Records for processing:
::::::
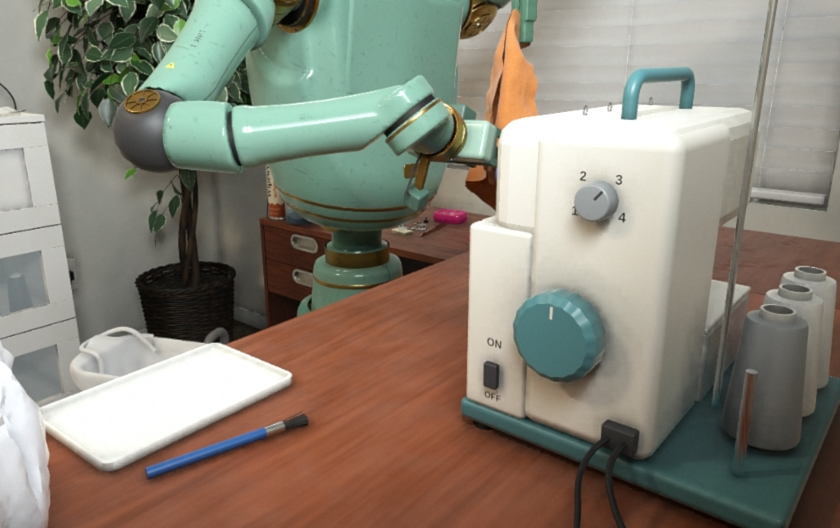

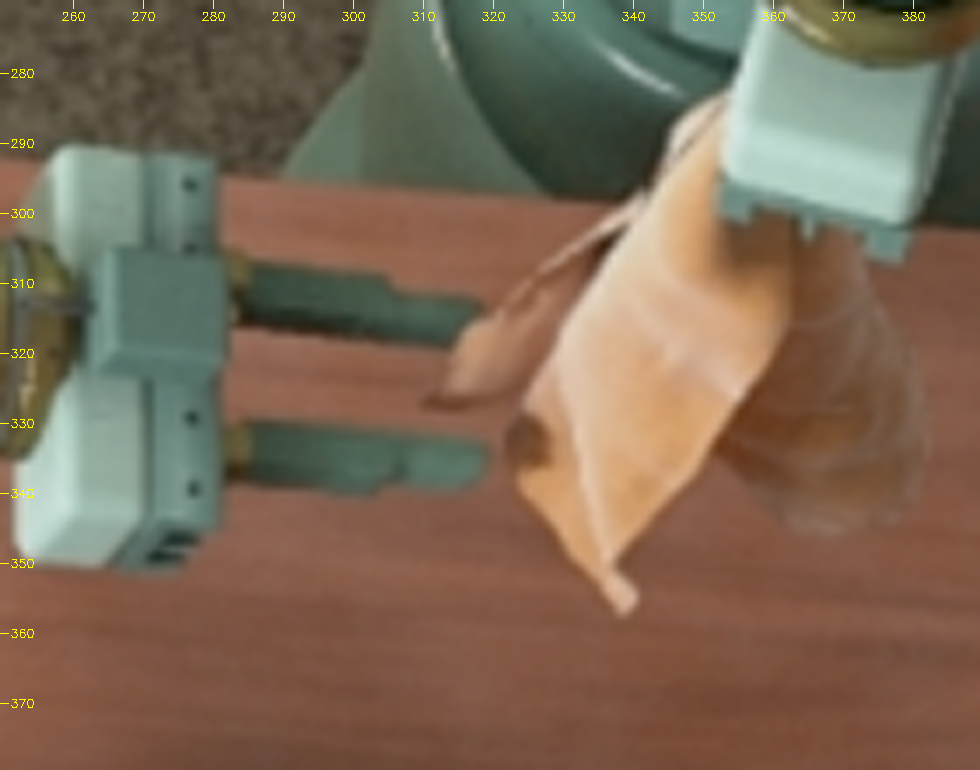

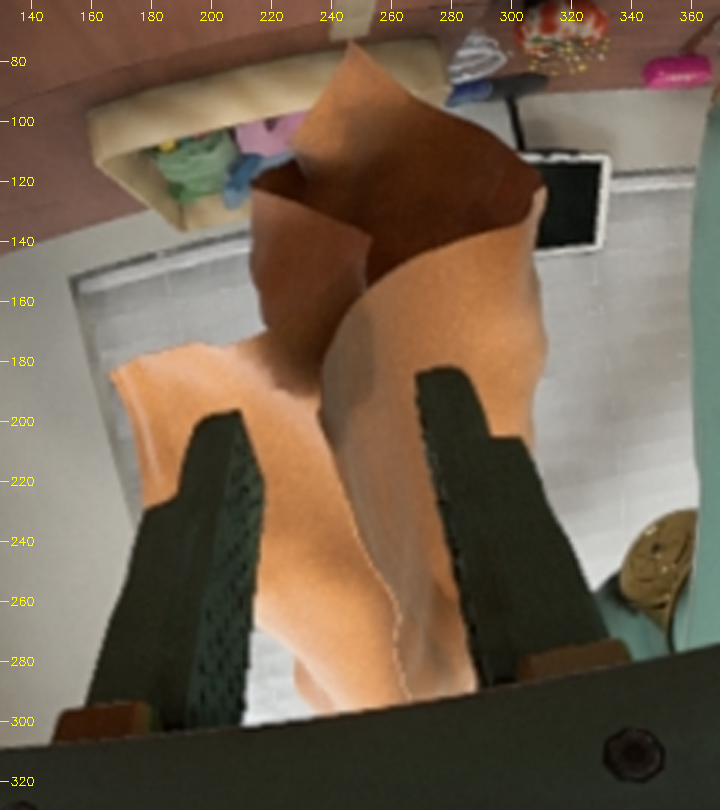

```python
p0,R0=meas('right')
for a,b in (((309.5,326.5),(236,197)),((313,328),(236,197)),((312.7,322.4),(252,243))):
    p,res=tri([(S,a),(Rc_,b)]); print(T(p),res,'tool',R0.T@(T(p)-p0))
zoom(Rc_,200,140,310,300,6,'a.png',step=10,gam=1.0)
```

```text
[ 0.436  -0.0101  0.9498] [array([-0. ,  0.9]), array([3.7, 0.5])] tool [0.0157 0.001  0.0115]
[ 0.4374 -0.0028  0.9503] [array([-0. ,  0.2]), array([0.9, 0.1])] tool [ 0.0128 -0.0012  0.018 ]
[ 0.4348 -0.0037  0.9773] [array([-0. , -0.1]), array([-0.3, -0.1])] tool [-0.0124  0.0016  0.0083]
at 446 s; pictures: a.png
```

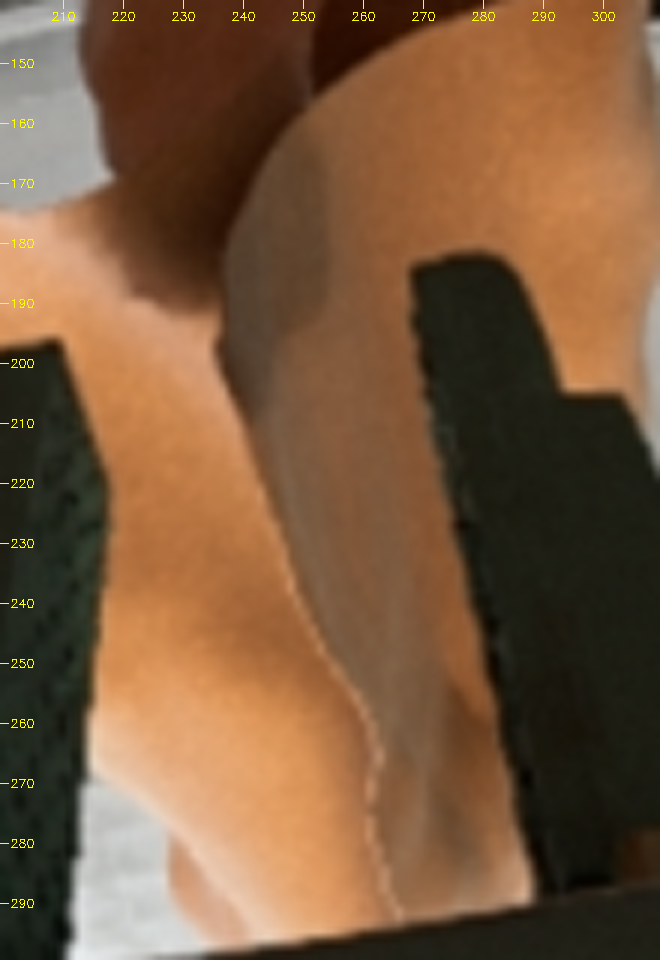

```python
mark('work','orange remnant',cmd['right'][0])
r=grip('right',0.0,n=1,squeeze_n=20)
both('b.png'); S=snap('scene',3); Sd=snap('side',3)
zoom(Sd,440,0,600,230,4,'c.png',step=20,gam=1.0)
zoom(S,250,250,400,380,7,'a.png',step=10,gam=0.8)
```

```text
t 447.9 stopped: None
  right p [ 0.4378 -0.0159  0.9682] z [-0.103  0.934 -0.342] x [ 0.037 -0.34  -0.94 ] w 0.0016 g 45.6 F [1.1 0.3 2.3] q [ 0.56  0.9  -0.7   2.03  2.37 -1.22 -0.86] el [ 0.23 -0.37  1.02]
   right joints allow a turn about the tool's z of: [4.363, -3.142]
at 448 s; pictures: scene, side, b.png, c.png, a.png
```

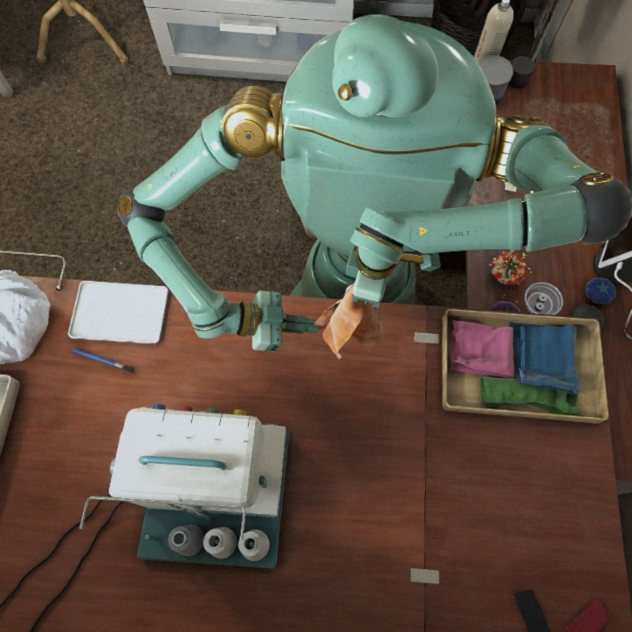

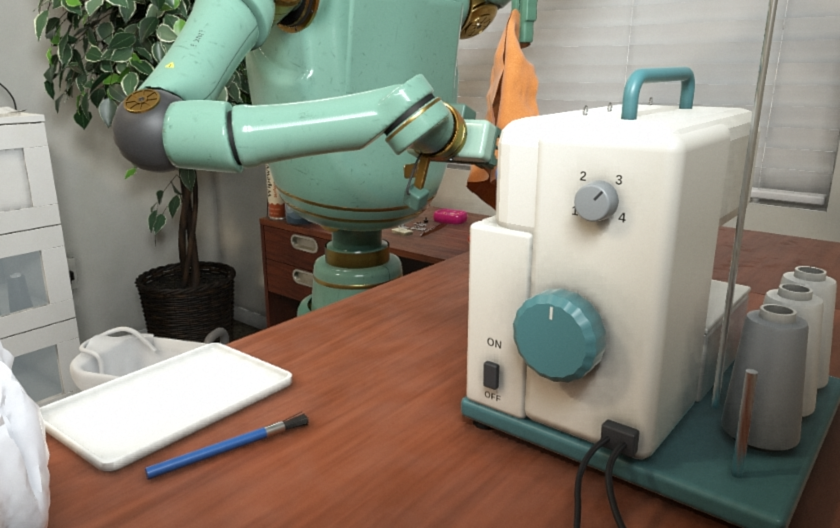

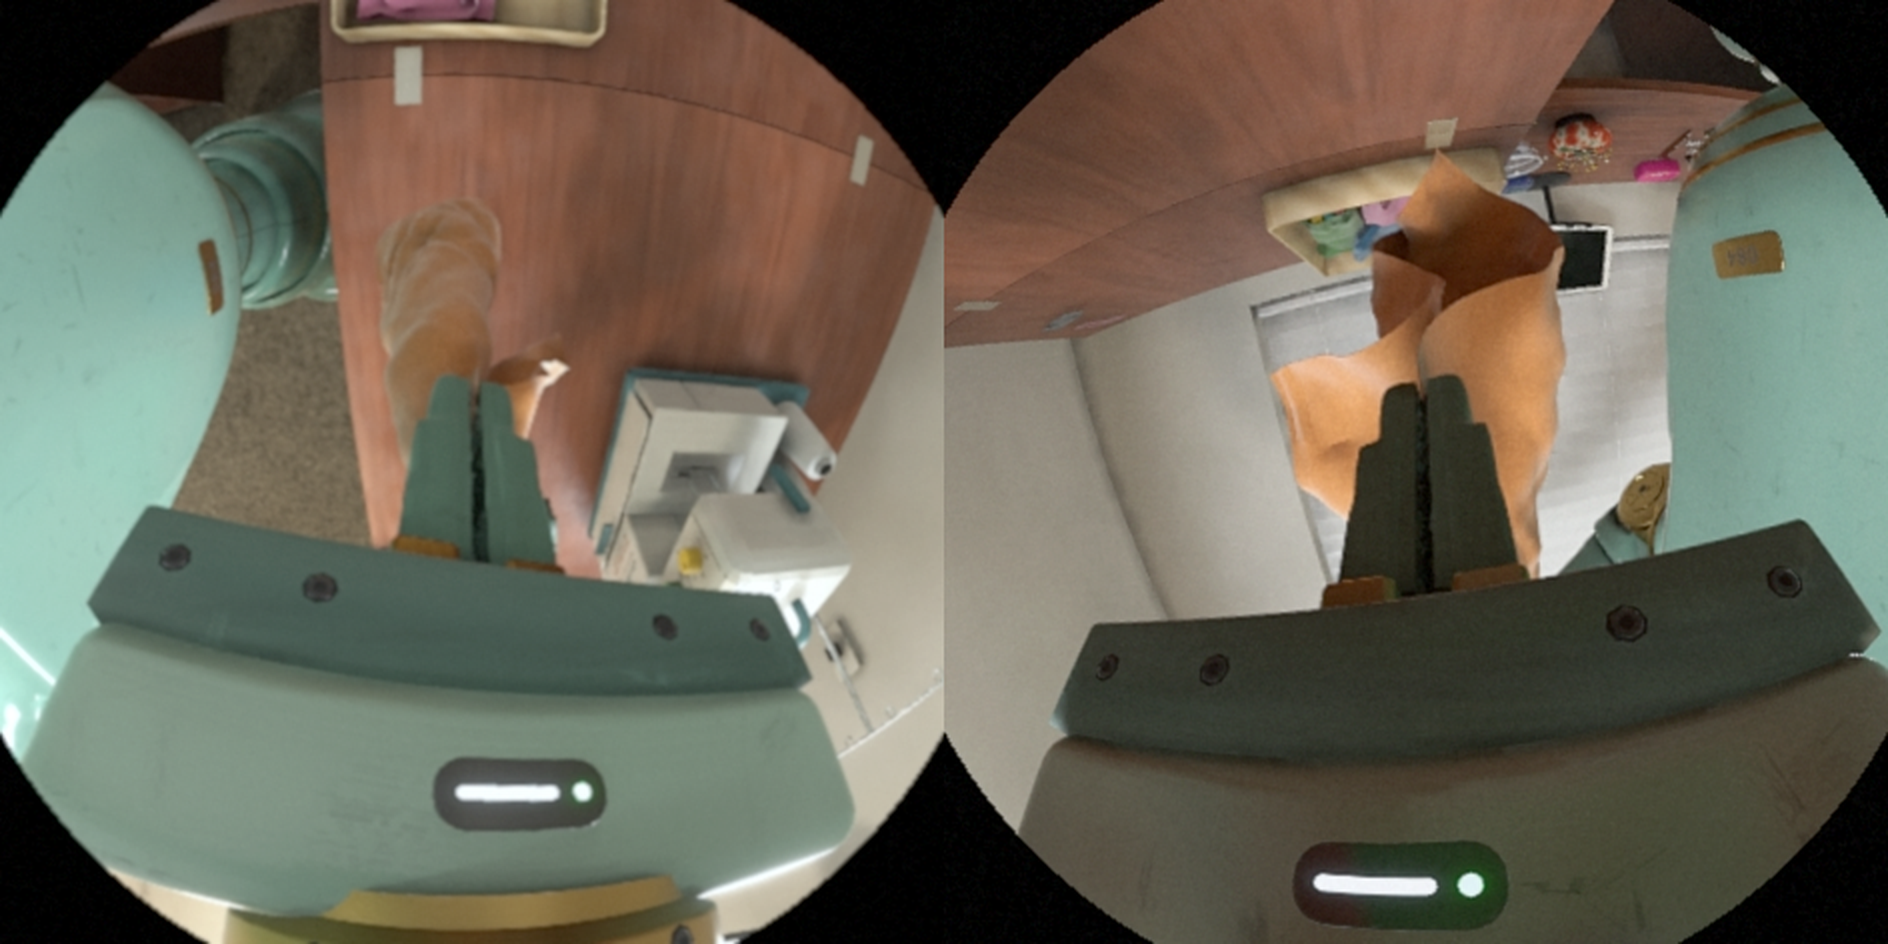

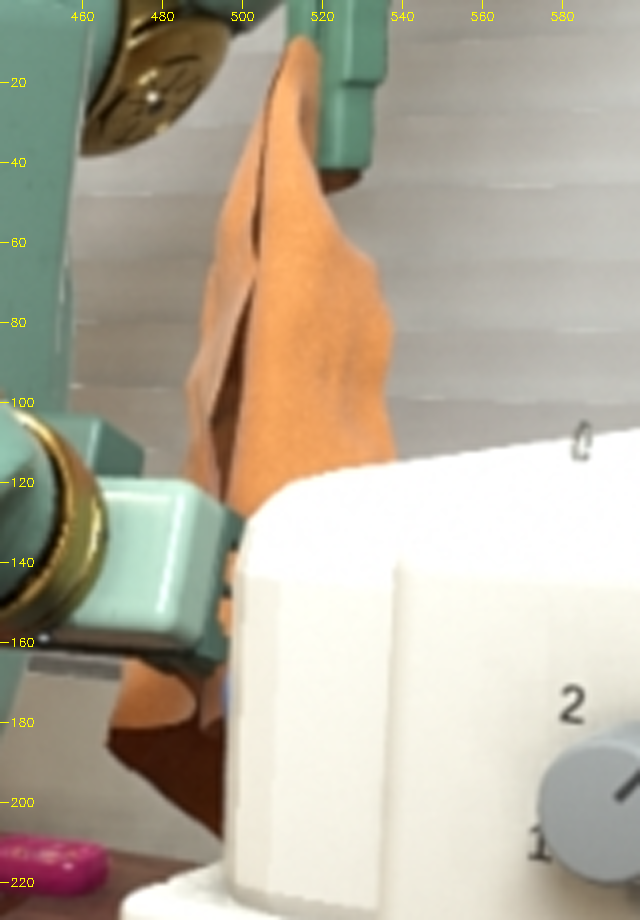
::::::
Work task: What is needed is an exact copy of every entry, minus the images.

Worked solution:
```python
p0,R0=meas('right')
for a,b in (((309.5,326.5),(236,197)),((313,328),(236,197)),((312.7,322.4),(252,243))):
    p,res=tri([(S,a),(Rc_,b)]); print(T(p),res,'tool',R0.T@(T(p)-p0))
zoom(Rc_,200,140,310,300,6,'a.png',step=10,gam=1.0)
```

```text
[ 0.436  -0.0101  0.9498] [array([-0. ,  0.9]), array([3.7, 0.5])] tool [0.0157 0.001  0.0115]
[ 0.4374 -0.0028  0.9503] [array([-0. ,  0.2]), array([0.9, 0.1])] tool [ 0.0128 -0.0012  0.018 ]
[ 0.4348 -0.0037  0.9773] [array([-0. , -0.1]), array([-0.3, -0.1])] tool [-0.0124  0.0016  0.0083]
at 446 s; pictures: a.png
```


```python
mark('work','orange remnant',cmd['right'][0])
r=grip('right',0.0,n=1,squeeze_n=20)
both('b.png'); S=snap('scene',3); Sd=snap('side',3)
zoom(Sd,440,0,600,230,4,'c.png',step=20,gam=1.0)
zoom(S,250,250,400,380,7,'a.png',step=10,gam=0.8)
```

```text
t 447.9 stopped: None
  right p [ 0.4378 -0.0159  0.9682] z [-0.103  0.934 -0.342] x [ 0.037 -0.34  -0.94 ] w 0.0016 g 45.6 F [1.1 0.3 2.3] q [ 0.56  0.9  -0.7   2.03  2.37 -1.22 -0.86] el [ 0.23 -0.37  1.02]
   right joints allow a turn about the tool's z of: [4.363, -3.142]
at 448 s; pictures: scene, side, b.png, c.png, a.png
```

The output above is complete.